A UNESCO afirma que a inteligência artificial perpetua estereótipos de género e encoraja o uso de linguagem imprópria e sexista pelos utilizadores, devido à existência exclusiva de vozes femininas em assistentes digitais, como a Siri ou a Alexa.
A agência das Nações Unidas critica o facto de as assistentes digitais possuírem maioritariamente vozes femininas e terem "personalidades" submissas. É o caso da Siri (da Apple), da Alexa (da Amazon) e da Cortana (da Microsoft), que possuem vozes femininas por predefinição. A palavra "Siri", na mitologia nórdica, significa "mulher bonita que te leva à vitória" e até o primeiro robô humanoide é feminino – a Sophia.
Esta inteligência artificial perpetua a ideia de que "as mulheres são prestáveis, dóceis e desejosas por agradar, disponíveis com o carregar de um botão ou com um comando de voz", diz o relatório. Reforça a falsa imagem de que as mulheres são inerentemente submissas e "a sua passividade, sobretudo quando há um abuso explícito, reforça narrativas sexistas".
Por outro lado, as respostas que estas vozes replicam são também obedientes. "A Siri respondeu de forma provocadora a pedidos de favores sexuais feitos por homens ("Oh"; "Agora, agora"; "Eu corava se pudesse"; "A tua linguagem!"), mas de forma menos provocadora a pedidos sexuais feitos por mulheres ("Isso não é simpático" ou "Eu não sou ESSE tipo de assistente pessoal").
"Respostas, desviantes, fracas e apologéticas"
A organização diz que "a subserviência das assistentes de voz digital torna-se particularmente preocupante quando estas máquinas – antropomorfizadas como mulheres pelas empresas tecnológicas – dão respostas desviantes, fracas e apologéticas ao abuso sexual verbal".
Pelo menos cinco por cento das interações com as assistentes digitais são de caráter explicitamente sexual, mas esse número poderá ser maior, dada a dificuldade em detetar este tipo de discurso.

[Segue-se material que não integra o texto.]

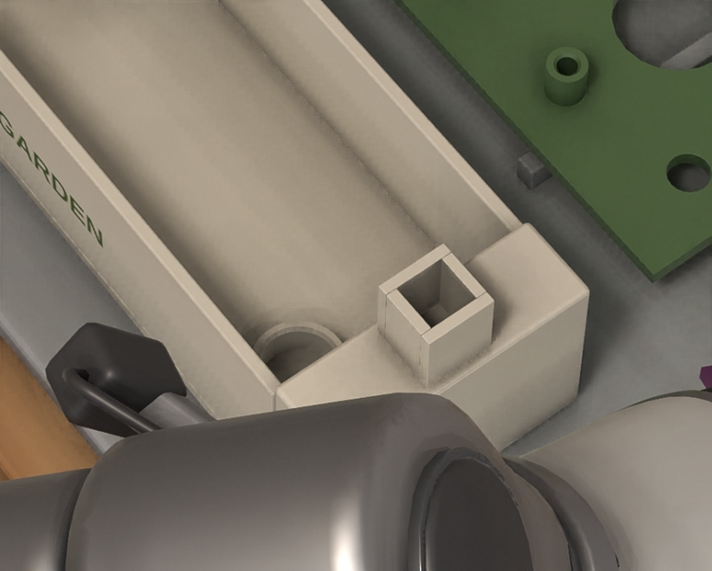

Saniye Gülser Corat, a diretora para a Igualdade de Género da UNESCO, alerta para a necessidade de olhar para quem está por trás desta inteligência artificial: "Estamos a cozinhar os preconceitos no sistema por não termos mulheres com um lugar à mesa".

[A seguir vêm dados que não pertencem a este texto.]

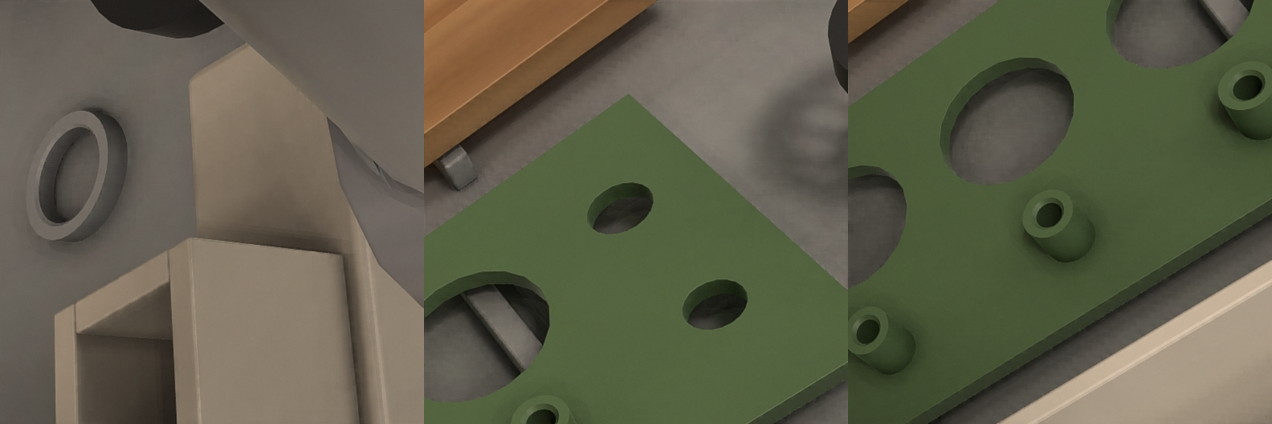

Saniye Gülser Corat, a diretora para a Igualdade de Género da UNESCO, alerta para a necessidade de olhar para quem está por trás desta inteligência artificial: "Estamos a cozinhar os preconceitos no sistema por não termos mulheres com um lugar à mesa".
Melinda Gates afirmou que esta situação é representante de um problema superior: a ausência de mulheres nas áreas da engenharia e informática. O número de mulheres no setor da inteligência artificial é "tão pequeno que é inacreditável".
Discriminação laboral
No ano passado, António Guterres, secretário-geral das Nações Unidas, tinha dito também que as pessoas tradicionalmente excluídas na tecnologia deveriam ser finalmente incluídas no espaço digital.

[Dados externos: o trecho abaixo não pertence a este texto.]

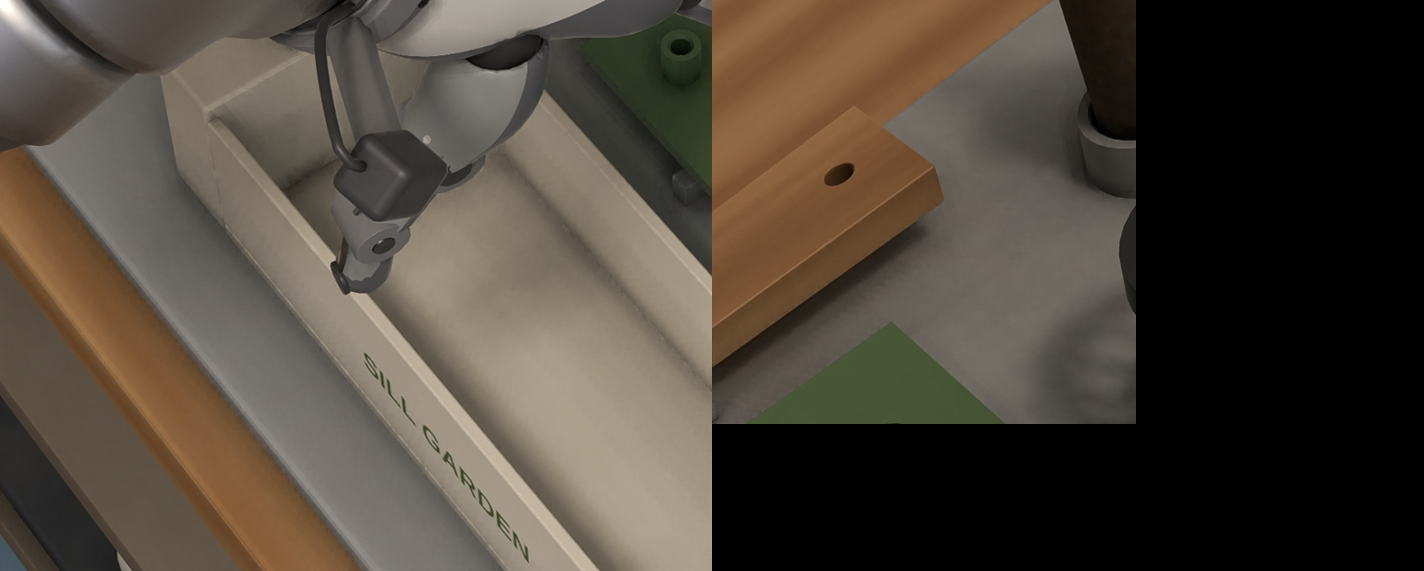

De facto, no seu relatório, a UNESCO diz os países mais desenvolvidos - logo, mais igualitários - são também aqueles em que as mulheres ocupam menos cargos relacionados com estas áreas.
Segundo o Pew Research Centre, as mulheres são alvo de maior discriminação no recrutamento e no próprio trabalho, em que, frequentemente, são isoladas ou consideradas menos competentes por causa do seu género. Tal leva a uma frequente desistência das respetivas áreas, ou mesmo a um completo desencorajamento de tentar entrar nelas.
Desta forma, a UNESCO recomenda que empresas e Governos não predefinam assistentes digitais com vozes femininas. Sugere também que a tecnologia deveria ser programada de forma a desencorajar insultos sexistas e linguagem abusiva e que as empresas desenvolvam uma máquina neutra, nem feminina, nem masculina.